Okay, first, you really need to change your mindset about what it means to communicate your needs and boundaries to your employer.
The fact that you're even calling it an ultimatum and feeling like quitting is a threat is a BIG part of the problem.
Communicating your needs and limitations is just part of being a.responsible staff member. And people leave jobs all the time, for all sorts of reasons, so this should not be treated as a threat.
Now, you may have shitty management who are terrible at listening to your concerns and who do treat people quitting as some kind of insult, but crappy management shouldn't change how YOU approach your job, or what YOUR professionalism looks like.
So yes, talk to your management about how your current work conditions are completely unsustainable for you. That's not an ultimatum, that's just responsible communication and that *is* your responsibility to communicate.
Your potential leaving isn't a threat, it's the natural consequence of you continuing to perform in an unsustainable way.
Now, if you do your part to communicate effectively that your limits have been exceeded and that your current situation is unsustainable, then they will either value you enough in your role to accomodate you, or they won't and that will communicate to you that they are okay with you leaving.

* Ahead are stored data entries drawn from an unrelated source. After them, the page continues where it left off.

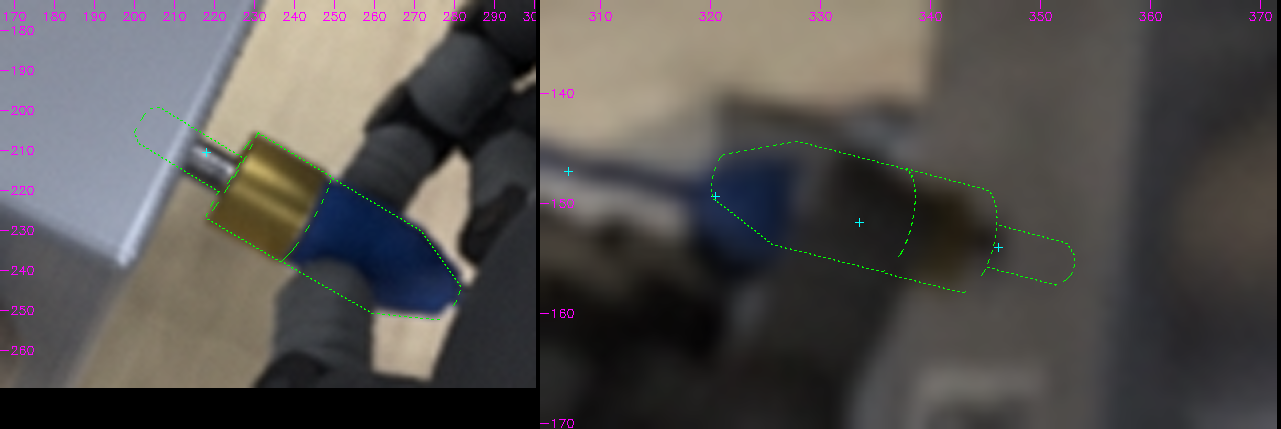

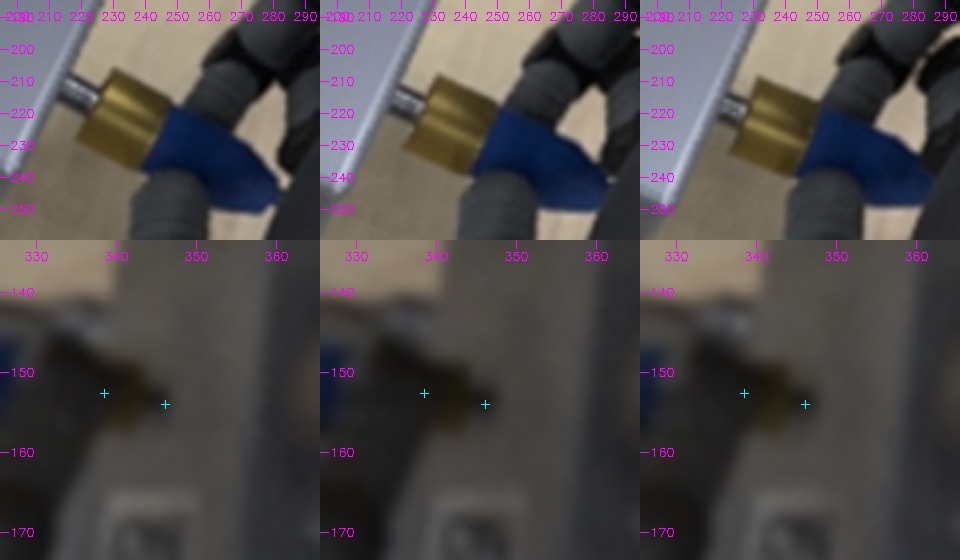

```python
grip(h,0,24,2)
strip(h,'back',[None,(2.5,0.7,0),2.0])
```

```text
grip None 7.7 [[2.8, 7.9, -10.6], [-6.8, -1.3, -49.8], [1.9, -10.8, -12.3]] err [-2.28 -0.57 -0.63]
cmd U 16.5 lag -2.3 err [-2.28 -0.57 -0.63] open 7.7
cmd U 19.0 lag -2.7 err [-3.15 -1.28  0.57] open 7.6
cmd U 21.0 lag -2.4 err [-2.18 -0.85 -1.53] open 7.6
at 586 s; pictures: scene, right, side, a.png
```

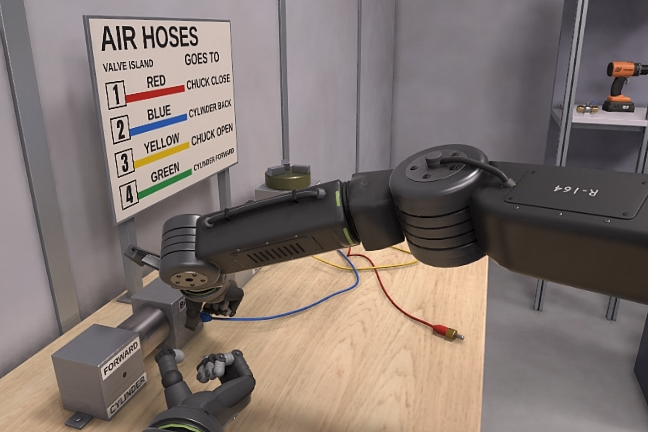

If they're okay with you leaving because they expect someone to be sustainably able to do what you've been doing, then fine, you have every right to leave a role that isn't a good fit for your skills and capacity.
Suffice to say, you have clearly internalized A LOT of work bullshit. That's not a criticism, pretty much everyone does it until they learn not to. Boundaries and effective professional communication are a learnable skill. I HIGHLY recommend that you seek out resources to learn how to better protect yourself and better maintain your boundaries within the workplace.

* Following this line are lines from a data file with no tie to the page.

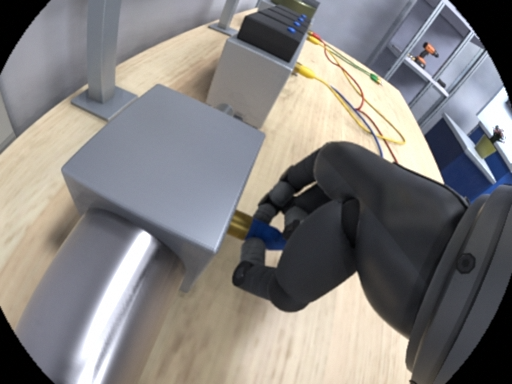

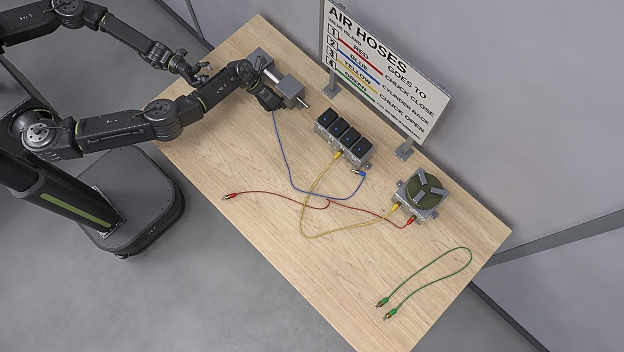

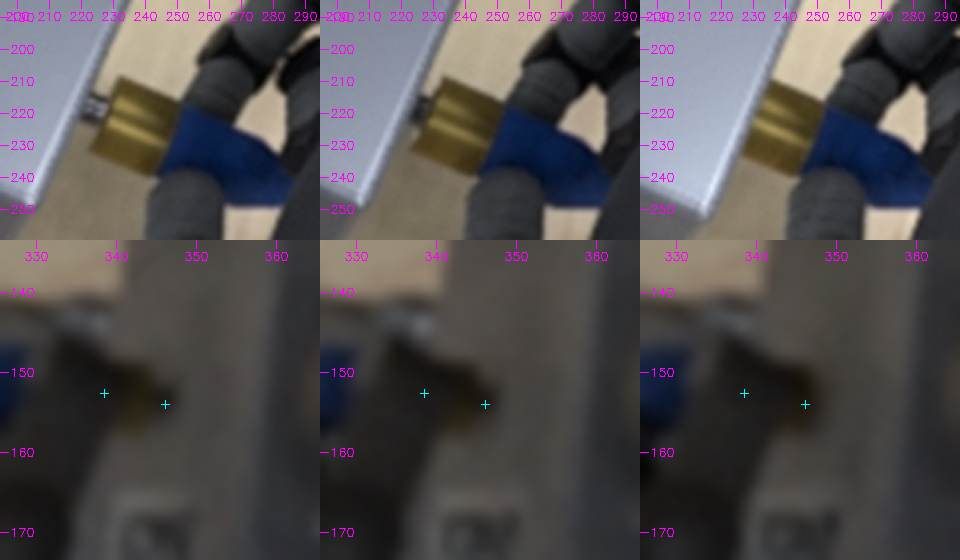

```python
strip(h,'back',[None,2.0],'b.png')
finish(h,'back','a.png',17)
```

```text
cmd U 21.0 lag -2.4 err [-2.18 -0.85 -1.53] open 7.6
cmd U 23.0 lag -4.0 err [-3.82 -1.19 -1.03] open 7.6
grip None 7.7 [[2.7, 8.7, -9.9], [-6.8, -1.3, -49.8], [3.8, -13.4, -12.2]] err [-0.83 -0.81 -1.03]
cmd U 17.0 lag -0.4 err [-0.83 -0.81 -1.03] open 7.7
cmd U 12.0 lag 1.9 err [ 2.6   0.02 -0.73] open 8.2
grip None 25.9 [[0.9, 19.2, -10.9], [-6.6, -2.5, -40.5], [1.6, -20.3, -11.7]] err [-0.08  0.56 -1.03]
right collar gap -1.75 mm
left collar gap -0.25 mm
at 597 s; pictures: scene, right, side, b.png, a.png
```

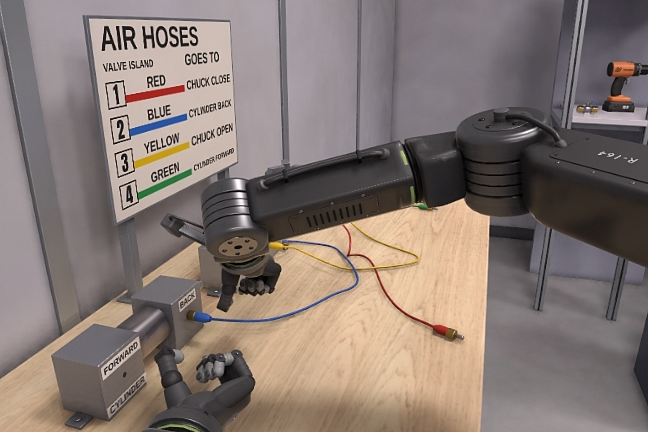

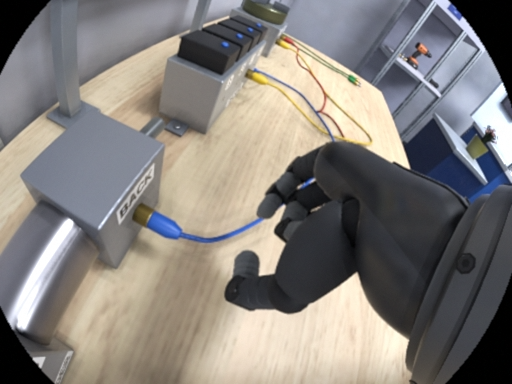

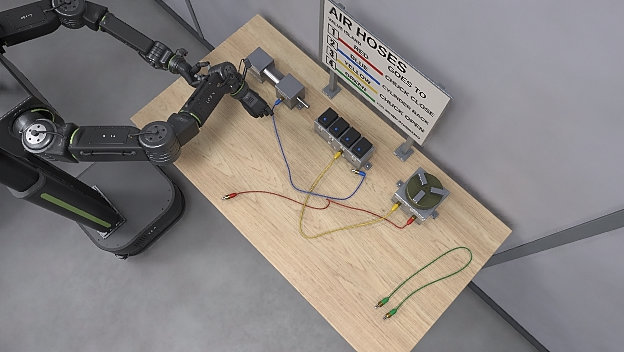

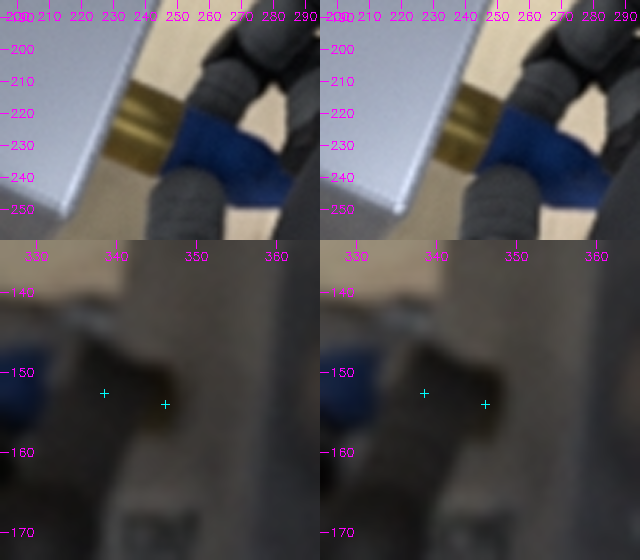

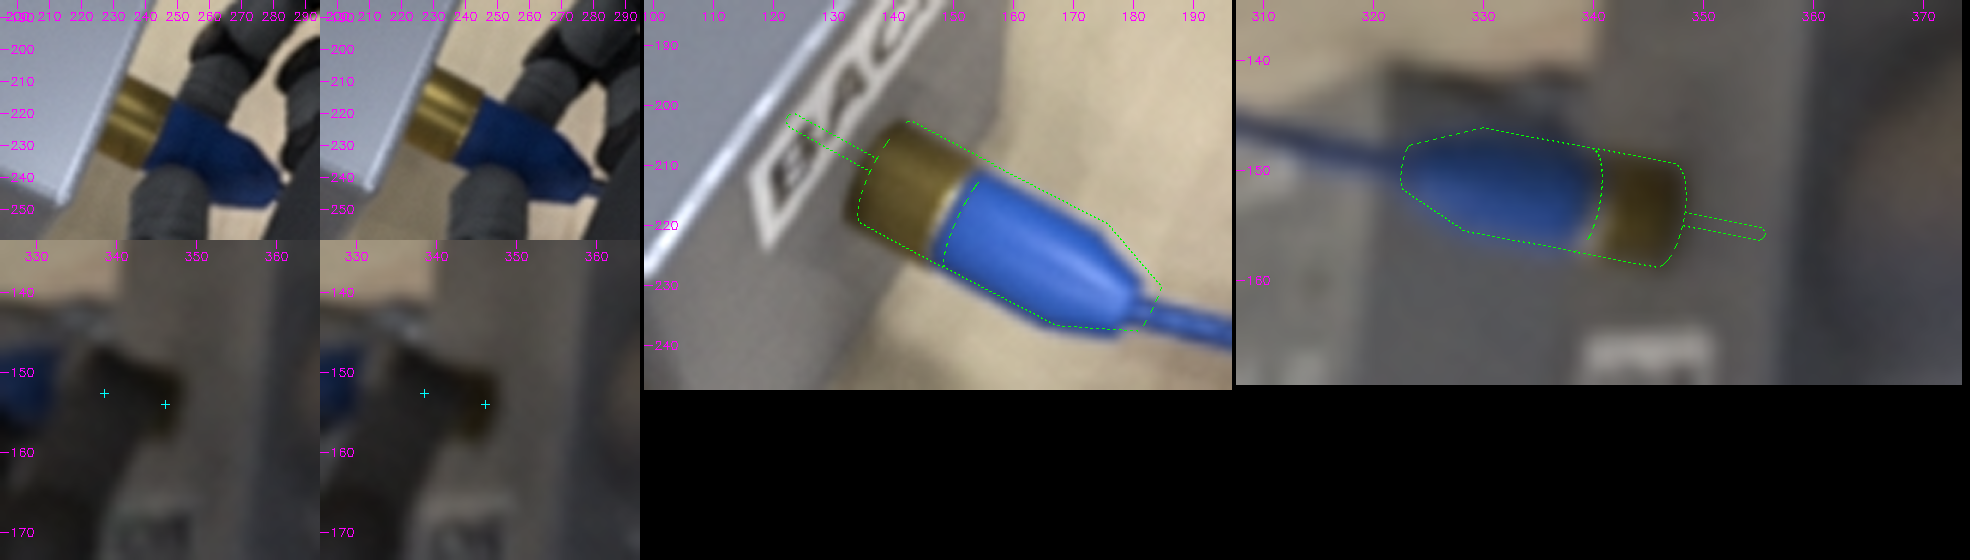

It's not actually your employer's job to prevent you from experiencing burnout, it's your job to communicate the limits and boundaries that are being pushed too hard and burning you out, and their job to assess if you are valuable enough to try and retain.
I've had some staff where I would happily bend over backwards to give them whatever they need to thrive, and I've had other staff who I just waited to get a resignation letter from because I was fine with them leaving.
So if you aren't valuable to your management, then no one will care what you want or if you leave. They'll just be happy that you worked yourself into the ground for them until the end and didn't make too much of a fuss about moving on.
If you are valuable to your management, then they will care about the possibility of driving you out, and you should emphasize this value and negotiated more appropriate work conditions, or a sabbatical, or both.
In business, no matter what your role, you need to think and act like the executive of your own business, a business that has one resource: you, and that resource is subcontracted out to one client: your employer.
Your client (employer) has control over the role, but the executive (you), has control over the resource (also you). Your primary responsibility is to serve YouCorp, not ThemCorp. You have to keep the YouCorp executive happy, and you do that by doing as well as you can while contracted out to ThemCorp. However, if the only resource YouCorp has starts burning out on an unreasonable contract position, then the executive needs to step in and manage the situation with the client, because burnout can ruin the resource.
So approach this situation as the executive of YouCorp, not the subordinate of ThemCorp. You are the only resource you have, you have to manage that resource responsibly.
If you don't know how to think, communicate, and manage like an executive, then learn. As I said, these are learnable skills.